This short video gives a simple introduction to screening tests in pregnancy
Screening tests do not give a yes/no definitive answer. Screening can tell you how likely is that a baby has a genetic condition; in other words, whether there is a low chance or a higher than average chance of a baby having a genetic condition. If a screening test finds your baby has a higher chance of having a genetic condition, you are likely to be offered a procedure called chorionic villus sampling (CVS) or amniocentesis (amnio) so that genetic testing can be done to give a yes/no answer.
1. Screening tests offered by the NHS
All women in England, Scotland and Wales are offered screening tests for Down’s syndrome, Edwards syndrome and Patau’s syndrome and sickle cell disease and thalassaemia. The conditions are also known as trisomy 21 (T21), trisomy 18 (T18) and trisomy 13 (T13), because in each case a baby has three copies of the chromosome rather than the typical two.
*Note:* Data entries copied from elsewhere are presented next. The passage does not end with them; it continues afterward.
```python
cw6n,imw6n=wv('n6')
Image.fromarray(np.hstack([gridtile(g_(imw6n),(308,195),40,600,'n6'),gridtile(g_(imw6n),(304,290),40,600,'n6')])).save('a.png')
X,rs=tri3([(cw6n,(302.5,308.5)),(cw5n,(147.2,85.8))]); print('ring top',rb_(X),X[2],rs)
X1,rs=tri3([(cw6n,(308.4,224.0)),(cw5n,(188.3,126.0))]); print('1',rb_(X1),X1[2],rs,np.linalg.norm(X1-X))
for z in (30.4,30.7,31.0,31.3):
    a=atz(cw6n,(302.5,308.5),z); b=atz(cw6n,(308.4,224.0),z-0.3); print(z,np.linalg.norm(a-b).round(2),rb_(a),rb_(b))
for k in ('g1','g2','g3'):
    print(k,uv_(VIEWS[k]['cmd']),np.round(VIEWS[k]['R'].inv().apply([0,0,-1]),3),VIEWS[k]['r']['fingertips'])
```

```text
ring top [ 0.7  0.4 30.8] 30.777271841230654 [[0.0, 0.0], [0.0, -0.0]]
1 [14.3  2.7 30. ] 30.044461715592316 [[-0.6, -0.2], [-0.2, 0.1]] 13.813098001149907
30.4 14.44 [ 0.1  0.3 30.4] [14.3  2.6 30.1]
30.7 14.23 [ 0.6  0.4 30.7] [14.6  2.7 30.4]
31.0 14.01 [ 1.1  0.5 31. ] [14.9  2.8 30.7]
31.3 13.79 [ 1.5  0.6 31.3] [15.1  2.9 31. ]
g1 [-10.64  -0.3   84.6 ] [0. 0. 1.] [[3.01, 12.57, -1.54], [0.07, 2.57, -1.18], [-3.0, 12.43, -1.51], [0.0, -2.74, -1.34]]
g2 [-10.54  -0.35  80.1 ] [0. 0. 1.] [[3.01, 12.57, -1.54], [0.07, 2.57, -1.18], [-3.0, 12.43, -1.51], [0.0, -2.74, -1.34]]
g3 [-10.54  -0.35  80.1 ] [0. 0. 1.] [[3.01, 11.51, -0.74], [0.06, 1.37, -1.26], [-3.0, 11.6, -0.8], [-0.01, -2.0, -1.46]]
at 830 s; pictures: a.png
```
These tests are optional, it is your individual choice to have these screening tests or not. It can help you decide if you know about the conditions being screened for. Find out more here:
- Down’s syndrome: https://www.downs-syndrome.org.uk/
- Edwards’ syndrome and Patau’s syndrome: https://www.soft.org.uk/
- Sickle cell disease: https://www.sicklecellsociety.org/
- Thalassaemia: https://ukts.org/
There is more on these tests here: https://www.arc-uk.org/tests-explained#
2. Non-invasive prenatal testing (NIPT)
NIPT is also known as non-invasive prenatal screening (NIPS) or cell-free DNA screening and is carried out using a maternal blood test (blood is taken from the mother’s arm). You may be familiar with some of the brand names such as ‘Harmony’, ‘Panorama’ or the ‘SAFE test’. All of these are examples of NIPT. In the laboratory, DNA fragments that have come out of cells from the mother and fragments that have ‘leaked’ from the placenta are extracted from the blood sample. The analysis checks for extra DNA material associated with chromosomes 21 (suggesting Down’s syndrome), chromosome 18 (suggesting Edwards’ syndrome) and chromosome 13 (suggesting Patau’s syndrome) and gives an assessment of the baby’s chance of having these conditions.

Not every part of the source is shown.